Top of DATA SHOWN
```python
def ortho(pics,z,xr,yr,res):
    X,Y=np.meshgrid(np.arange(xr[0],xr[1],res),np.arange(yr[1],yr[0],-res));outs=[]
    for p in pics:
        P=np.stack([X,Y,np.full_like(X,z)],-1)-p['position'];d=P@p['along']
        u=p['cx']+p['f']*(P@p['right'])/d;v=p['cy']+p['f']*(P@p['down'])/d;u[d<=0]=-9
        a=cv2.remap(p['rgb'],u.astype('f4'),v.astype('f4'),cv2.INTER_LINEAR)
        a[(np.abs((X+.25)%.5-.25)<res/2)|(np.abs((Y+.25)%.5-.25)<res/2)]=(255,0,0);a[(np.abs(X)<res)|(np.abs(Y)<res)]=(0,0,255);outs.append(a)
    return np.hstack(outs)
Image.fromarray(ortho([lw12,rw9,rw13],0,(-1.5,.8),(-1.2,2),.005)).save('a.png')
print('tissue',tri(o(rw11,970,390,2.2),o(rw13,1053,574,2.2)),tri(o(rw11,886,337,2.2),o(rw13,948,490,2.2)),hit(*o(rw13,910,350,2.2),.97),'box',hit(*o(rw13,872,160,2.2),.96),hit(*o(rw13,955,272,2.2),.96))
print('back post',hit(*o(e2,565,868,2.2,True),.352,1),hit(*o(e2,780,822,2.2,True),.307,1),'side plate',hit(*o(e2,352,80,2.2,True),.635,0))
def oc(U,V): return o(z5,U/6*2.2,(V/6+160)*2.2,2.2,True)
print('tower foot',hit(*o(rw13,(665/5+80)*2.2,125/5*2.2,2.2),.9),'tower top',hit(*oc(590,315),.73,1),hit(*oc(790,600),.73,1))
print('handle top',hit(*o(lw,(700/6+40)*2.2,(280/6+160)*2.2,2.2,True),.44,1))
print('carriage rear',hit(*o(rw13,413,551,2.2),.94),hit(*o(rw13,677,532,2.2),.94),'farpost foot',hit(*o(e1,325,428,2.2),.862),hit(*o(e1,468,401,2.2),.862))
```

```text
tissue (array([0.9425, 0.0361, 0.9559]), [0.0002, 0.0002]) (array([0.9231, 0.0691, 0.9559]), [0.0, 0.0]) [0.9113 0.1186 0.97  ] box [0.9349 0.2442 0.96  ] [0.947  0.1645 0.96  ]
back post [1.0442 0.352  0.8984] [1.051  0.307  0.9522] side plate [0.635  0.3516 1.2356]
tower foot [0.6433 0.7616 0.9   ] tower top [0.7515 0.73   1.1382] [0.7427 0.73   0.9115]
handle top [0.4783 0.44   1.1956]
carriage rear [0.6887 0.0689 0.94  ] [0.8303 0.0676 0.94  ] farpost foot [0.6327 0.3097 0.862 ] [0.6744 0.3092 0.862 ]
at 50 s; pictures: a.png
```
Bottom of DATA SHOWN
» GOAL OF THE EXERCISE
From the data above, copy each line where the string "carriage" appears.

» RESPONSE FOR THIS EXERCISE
print('carriage rear',hit(*o(rw13,413,551,2.2),.94),hit(*o(rw13,677,532,2.2),.94),'farpost foot',hit(*o(e1,325,428,2.2),.862),hit(*o(e1,468,401,2.2),.862))
carriage rear [0.6887 0.0689 0.94  ] [0.8303 0.0676 0.94  ] farpost foot [0.6327 0.3097 0.862 ] [0.6744 0.3092 0.862 ]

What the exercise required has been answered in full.